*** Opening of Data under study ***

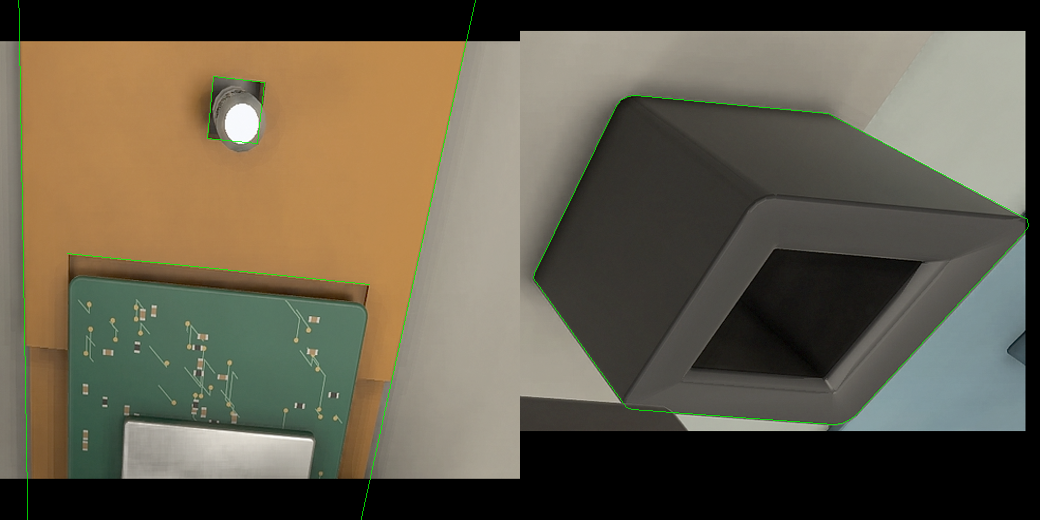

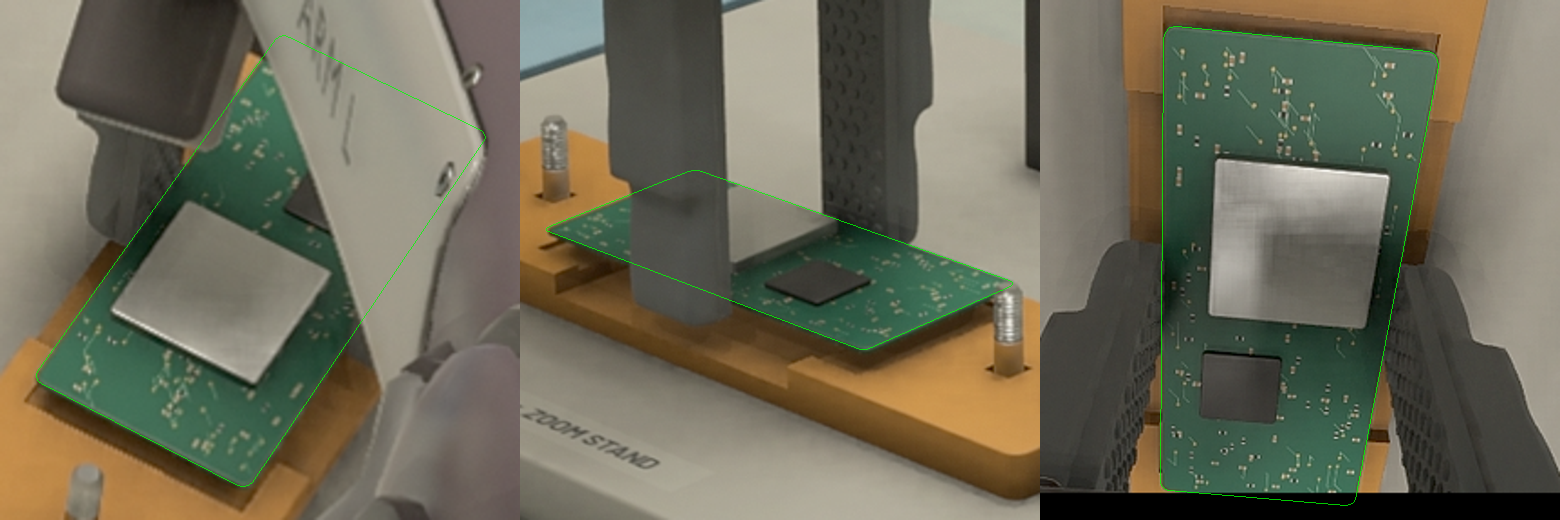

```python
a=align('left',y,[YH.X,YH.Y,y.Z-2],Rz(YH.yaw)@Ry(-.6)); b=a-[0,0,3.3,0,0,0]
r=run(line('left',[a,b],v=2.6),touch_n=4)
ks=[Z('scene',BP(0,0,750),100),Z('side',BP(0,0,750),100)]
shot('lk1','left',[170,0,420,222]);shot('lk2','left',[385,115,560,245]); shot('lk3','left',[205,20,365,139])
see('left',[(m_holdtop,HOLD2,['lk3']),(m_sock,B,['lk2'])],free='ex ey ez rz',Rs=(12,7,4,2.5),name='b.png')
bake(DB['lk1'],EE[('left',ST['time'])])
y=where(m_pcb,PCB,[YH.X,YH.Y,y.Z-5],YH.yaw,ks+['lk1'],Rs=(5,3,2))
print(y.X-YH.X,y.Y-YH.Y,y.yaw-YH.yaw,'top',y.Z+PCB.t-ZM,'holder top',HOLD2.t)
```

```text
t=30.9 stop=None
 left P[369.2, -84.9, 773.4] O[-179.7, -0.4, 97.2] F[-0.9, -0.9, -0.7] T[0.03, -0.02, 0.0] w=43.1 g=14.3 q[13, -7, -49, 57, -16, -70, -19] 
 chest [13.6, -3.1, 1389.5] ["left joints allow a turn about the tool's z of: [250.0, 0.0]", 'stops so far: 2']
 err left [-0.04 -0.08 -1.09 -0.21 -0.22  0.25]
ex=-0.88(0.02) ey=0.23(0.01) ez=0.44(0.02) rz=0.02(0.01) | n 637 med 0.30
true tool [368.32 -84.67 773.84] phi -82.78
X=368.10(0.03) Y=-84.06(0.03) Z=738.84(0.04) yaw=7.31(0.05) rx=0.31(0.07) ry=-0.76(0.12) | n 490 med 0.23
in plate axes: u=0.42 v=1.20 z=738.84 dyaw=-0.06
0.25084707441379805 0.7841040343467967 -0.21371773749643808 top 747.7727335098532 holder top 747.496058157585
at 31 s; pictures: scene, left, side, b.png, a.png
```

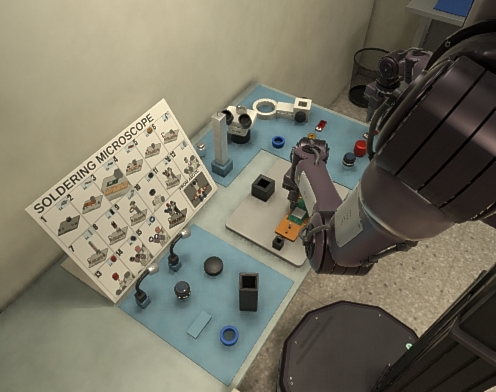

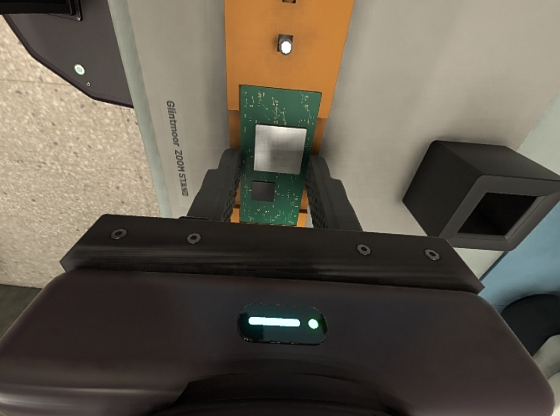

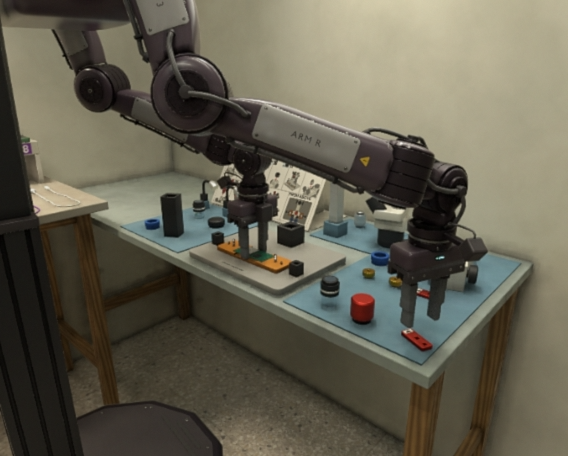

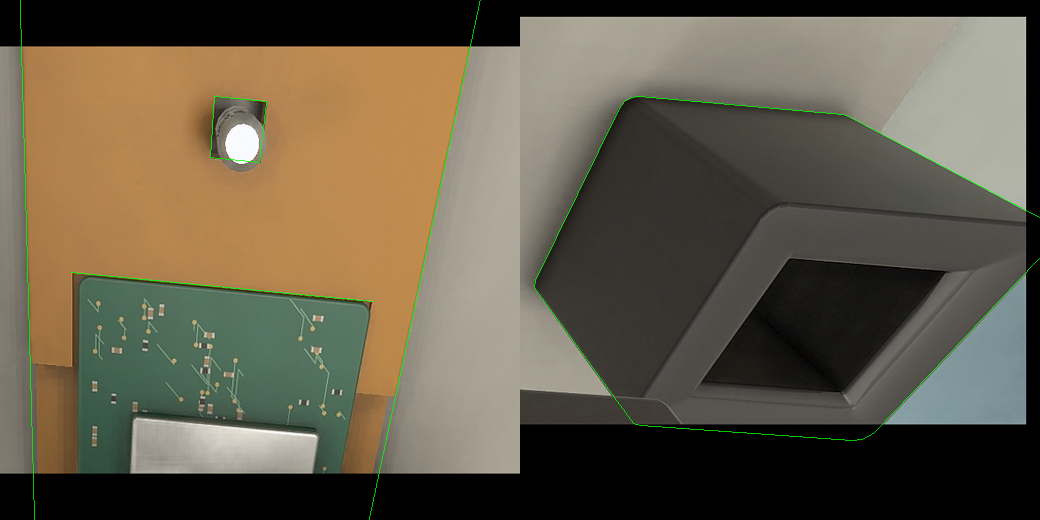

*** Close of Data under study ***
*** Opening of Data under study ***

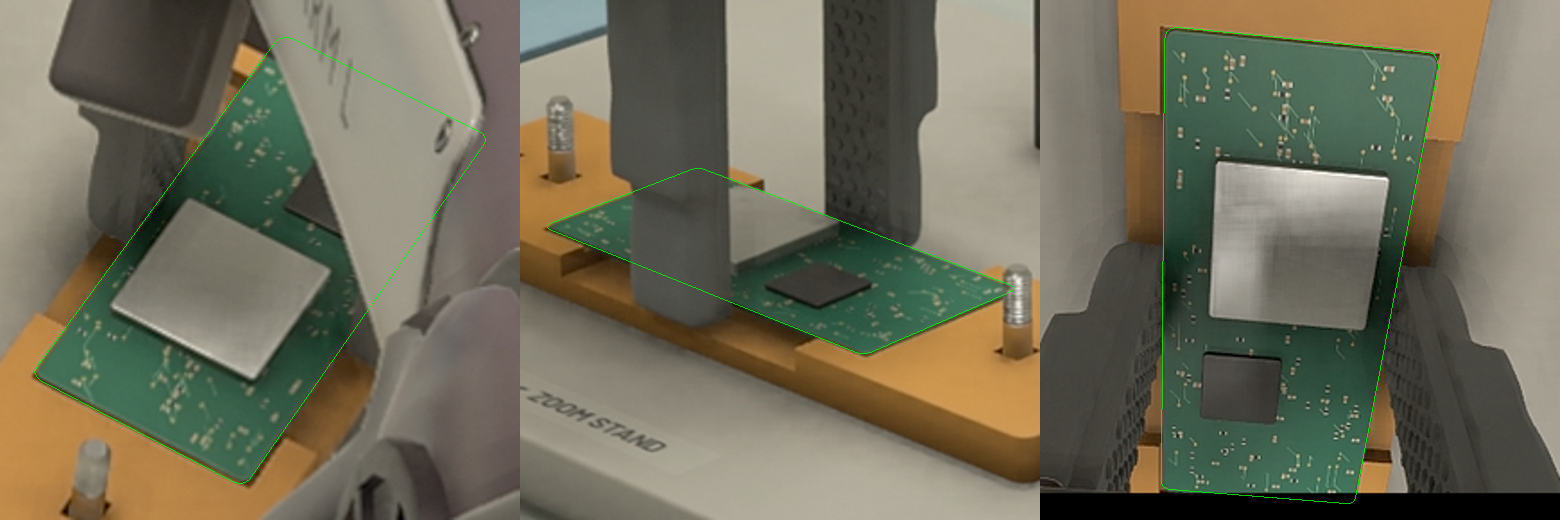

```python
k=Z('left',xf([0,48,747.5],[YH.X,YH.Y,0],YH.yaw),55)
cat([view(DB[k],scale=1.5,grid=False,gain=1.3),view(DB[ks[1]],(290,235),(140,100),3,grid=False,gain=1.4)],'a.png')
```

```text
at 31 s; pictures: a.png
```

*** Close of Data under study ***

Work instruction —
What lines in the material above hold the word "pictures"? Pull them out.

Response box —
at 31 s; pictures: scene, left, side, b.png, a.png
at 31 s; pictures: a.png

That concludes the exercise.